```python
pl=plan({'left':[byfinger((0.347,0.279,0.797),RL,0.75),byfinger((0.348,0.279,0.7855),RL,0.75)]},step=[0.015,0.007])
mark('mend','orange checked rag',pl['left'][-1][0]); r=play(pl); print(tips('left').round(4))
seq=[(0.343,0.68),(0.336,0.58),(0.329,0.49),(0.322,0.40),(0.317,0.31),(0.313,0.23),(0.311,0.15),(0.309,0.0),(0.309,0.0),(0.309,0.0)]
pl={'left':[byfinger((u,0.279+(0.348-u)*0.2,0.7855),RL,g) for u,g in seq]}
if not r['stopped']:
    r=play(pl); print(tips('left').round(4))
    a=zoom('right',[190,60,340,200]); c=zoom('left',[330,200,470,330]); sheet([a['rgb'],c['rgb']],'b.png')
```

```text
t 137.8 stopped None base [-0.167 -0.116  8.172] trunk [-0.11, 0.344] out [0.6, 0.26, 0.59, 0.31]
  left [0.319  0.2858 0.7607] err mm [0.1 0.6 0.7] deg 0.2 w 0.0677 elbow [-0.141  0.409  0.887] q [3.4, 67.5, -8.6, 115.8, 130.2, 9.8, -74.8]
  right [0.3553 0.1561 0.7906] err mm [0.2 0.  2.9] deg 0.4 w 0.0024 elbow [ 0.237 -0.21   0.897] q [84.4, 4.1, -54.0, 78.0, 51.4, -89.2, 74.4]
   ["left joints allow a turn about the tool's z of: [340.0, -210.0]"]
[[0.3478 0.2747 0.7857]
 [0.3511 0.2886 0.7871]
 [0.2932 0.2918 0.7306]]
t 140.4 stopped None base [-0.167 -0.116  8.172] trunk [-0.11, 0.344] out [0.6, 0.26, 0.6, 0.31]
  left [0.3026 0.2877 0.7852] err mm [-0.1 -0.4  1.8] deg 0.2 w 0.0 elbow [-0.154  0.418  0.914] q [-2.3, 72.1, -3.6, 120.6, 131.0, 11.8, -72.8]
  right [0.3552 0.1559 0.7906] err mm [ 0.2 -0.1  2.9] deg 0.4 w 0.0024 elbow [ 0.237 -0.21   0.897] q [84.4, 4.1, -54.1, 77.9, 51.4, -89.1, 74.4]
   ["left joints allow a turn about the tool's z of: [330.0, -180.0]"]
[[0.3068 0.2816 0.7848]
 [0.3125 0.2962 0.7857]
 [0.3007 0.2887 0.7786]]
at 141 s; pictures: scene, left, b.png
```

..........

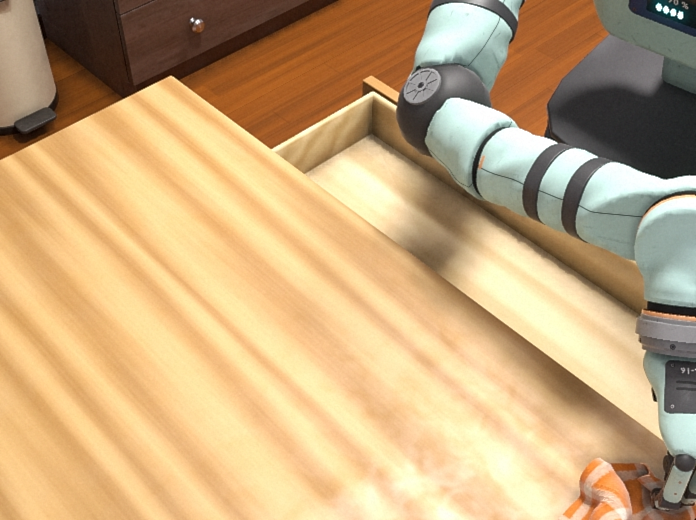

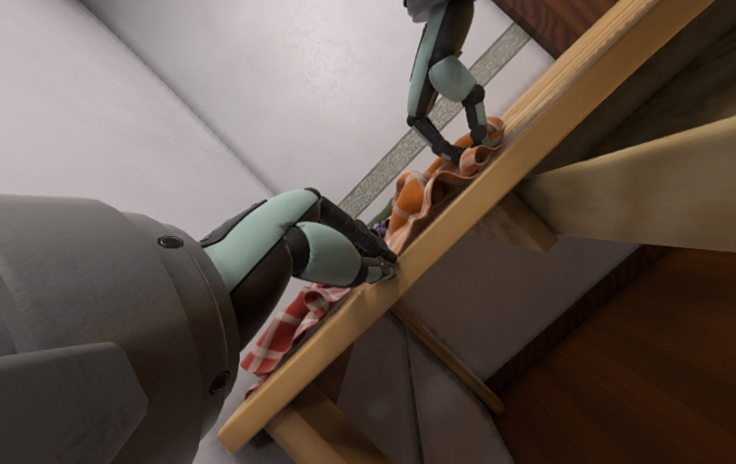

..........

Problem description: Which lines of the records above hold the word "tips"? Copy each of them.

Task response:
mark('mend','orange checked rag',pl['left'][-1][0]); r=play(pl); print(tips('left').round(4))
    r=play(pl); print(tips('left').round(4))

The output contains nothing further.